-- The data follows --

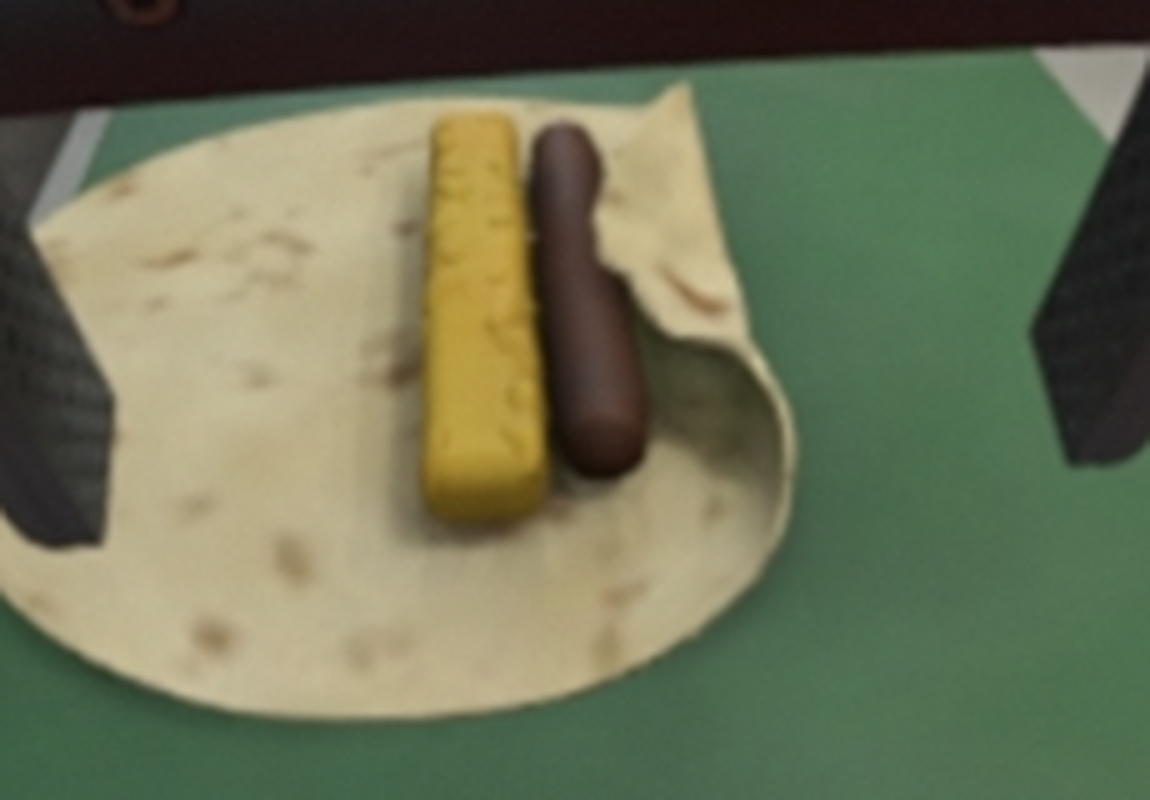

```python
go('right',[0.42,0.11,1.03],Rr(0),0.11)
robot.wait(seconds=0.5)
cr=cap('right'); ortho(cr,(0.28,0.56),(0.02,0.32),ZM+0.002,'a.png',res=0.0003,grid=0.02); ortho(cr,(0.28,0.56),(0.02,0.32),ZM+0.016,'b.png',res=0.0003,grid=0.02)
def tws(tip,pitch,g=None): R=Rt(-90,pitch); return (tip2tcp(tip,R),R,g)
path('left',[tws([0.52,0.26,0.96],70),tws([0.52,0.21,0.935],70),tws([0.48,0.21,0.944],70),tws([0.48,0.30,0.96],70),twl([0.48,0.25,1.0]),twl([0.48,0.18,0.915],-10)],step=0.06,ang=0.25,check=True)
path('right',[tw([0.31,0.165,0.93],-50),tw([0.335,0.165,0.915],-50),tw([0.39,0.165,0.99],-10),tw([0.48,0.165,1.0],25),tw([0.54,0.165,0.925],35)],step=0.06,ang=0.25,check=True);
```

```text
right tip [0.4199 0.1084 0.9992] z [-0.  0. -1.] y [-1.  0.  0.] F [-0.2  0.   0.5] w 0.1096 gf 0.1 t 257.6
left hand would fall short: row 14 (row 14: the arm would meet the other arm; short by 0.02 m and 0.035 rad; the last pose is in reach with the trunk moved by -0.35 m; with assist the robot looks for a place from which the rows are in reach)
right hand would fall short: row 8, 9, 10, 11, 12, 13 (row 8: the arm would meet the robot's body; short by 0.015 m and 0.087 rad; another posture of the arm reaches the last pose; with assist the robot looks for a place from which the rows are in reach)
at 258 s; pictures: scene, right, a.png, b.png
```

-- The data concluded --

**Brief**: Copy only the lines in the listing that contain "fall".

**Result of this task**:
left hand would fall short: row 14 (row 14: the arm would meet the other arm; short by 0.02 m and 0.035 rad; the last pose is in reach with the trunk moved by -0.35 m; with assist the robot looks for a place from which the rows are in reach)
right hand would fall short: row 8, 9, 10, 11, 12, 13 (row 8: the arm would meet the robot's body; short by 0.015 m and 0.087 rad; another posture of the arm reaches the last pose; with assist the robot looks for a place from which the rows are in reach)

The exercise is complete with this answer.